Software Engineer Intern

During my tenure at Lumyst—a tool suite dedicated to better code understanding via graphs and visualizations—I spearheaded the optimization and development of the Call Trace feature. This tool visualizes the complete flow of function calls to simplify complex application logic. By analyzing and optimizing execution bottlenecks, I iteratively improved its speed, memory footprint, and user experience.

The Evolution of Call Trace

Initially, Call Trace suffered from processing bottlenecks on large codebases. Below is the journey of how I systematically analyzed, debugged, and optimized it.

1. Caching & Memory Management

The core issue was slow execution times due to redundant parsing and retracing of the same logical paths.

• Node Info Caching: Implemented a cache storing node metadata (children, parent info, edge types, node type), yielding an immediate average performance improvement of 30-40%.
• Persistent & Invalidation-Aware Caching: Extended caching to frameworks and routes. I developed file-watchers to invalidate stale caches on active file changes, enabling persistent caching for historically expensive operations.
• LRU Cache Implementation: As caching grew to include robust data like summaries and classifications, memory utilization spiked. I introduced a Least Recently Used (LRU) cache protocol to strictly control and bound memory usage.

2. Algorithmic Overhaul: From DFS to BFS

Under the original Depth-First Search (DFS) architecture, users were stuck with an ambiguous loading spinner since DFS lacked visibility into fan-out, making progress tracking impossible.

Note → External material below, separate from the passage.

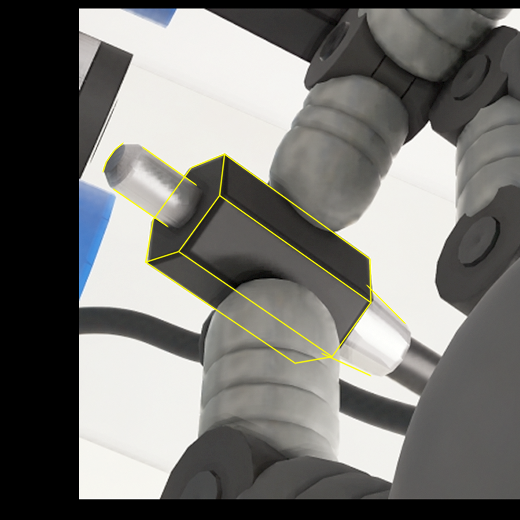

• Breadth-First Search (BFS) Transition: I pivoted the architecture to a BFS model to calculate total tree fan-out prior to deep traversal. This enabled a real-time progress tracker displaying nodes processed, remaining traversal payload, and files pending.
• Memory-Optimized Cycle Detection: BFS introduced a massive memory footprint for cycle detection. Storing historical sets for ~50k nodes with depths of up to 200 caused high memory utilization natively.
• Sparse-Set Parent-Pointer Walk: To resolve this, I formulated a memory-efficient parent-pointer object-linked list to traverse ancestors. To mitigate the resulting O(depth) calculation overhead per node step, I developed a sparse-set interval algorithm—storing sets every k=10-16 nodes—reducing time complexity back down to an optimal O(k) for cycle detections.

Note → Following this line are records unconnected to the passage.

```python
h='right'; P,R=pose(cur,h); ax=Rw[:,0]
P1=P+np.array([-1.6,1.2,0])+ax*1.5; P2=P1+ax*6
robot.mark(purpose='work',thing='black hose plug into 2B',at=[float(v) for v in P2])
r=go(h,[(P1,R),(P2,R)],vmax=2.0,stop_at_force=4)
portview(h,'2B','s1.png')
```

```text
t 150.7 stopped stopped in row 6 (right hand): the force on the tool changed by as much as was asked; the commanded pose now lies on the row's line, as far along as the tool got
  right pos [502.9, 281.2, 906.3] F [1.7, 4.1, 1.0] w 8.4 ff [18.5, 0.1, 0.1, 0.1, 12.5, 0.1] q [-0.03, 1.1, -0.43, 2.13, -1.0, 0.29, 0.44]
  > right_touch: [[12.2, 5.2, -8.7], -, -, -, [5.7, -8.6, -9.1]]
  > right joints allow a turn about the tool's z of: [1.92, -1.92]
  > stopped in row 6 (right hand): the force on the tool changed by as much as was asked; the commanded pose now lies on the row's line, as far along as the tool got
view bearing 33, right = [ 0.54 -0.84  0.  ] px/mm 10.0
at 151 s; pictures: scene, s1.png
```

3. Profiling & The CPU Cache Wall

As the team introduced new trace features, speeds degraded. I utilized SpeedScope to generate flamegraphs and target exact function inefficiencies.

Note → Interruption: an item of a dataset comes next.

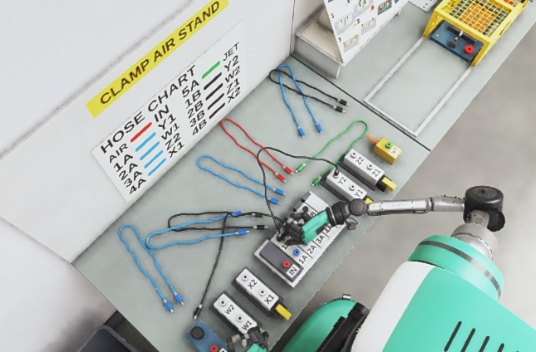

• Targeted Optimization: Flamegraph profiling highlighted that tree-sitter parsing was the primary bottleneck. By adjusting strategy to cache all parsed trees, execution improved by 10-15%. Additional granular micro-optimizations yielded another 8% speedup across trailing functions.
• The Multithreading Experiment: Hitting a single-thread ceiling, I designed a multi-worker orchestration system with batched queues. Because random batching ruined cache hit rates, I grouped batches by files using sticky worker allotment.
• L3 Cache Eviction Discovery: Surprisingly, thread pools were 10-20% slower. Deep-dive research revealed that tree-sitter is heavily dependent on CPU caches. Running concurrent parses inherently evicted the core-shared L3 CPU cache, completely neutralizing theoretical parallelism gains and exposing hardware-level limitations.

4. The Native Rust Solution

To truly scale, Node.js paradigms were no longer sufficient.

• Rust & Node-API (N-API): After exhausting architectural optimizations in JavaScript, I ported the entire core trace logic into Rust. Utilizing raw native threads and bindings via Node-API bypassed the V8 engine overhead entirely, bypassing the prior bottlenecks and delivering exceptional speed.

Additional Features & Enhancements

Beyond deep low-level algorithmic optimizations, I significantly enhanced the platform's visual architecture and feature stability:

• Enhanced Graph Visualizations: Improved the node layout by filtering out collapsed components natively, resolved duplicate node rendering logical bugs, and introduced interactive Interface & Class nodes.
• Advanced UX Controls: Developed supplementary workspace panels like the Relationships View (Caller/Callee hierarchy), Hide Node panels, and a comprehensive Node Legend.
• Multi-Panel State Broadcasting: Engineered synchronization mechanisms that reliably broadcasted asynchronous responses (via PKIDs) and loader statuses across simultaneous distinct panels.
• Trace Capabilities Expansion: Extended Call Trace capabilities to natively detect Express routing logic, and initiated ongoing work supporting deep decorators trace architectures.
• Execution Lifecycle State: Appended formalized statuses to analysisVersion objects, enabling custom version-listing and enabling automated garbage cleanup for unfinished analysis jobs.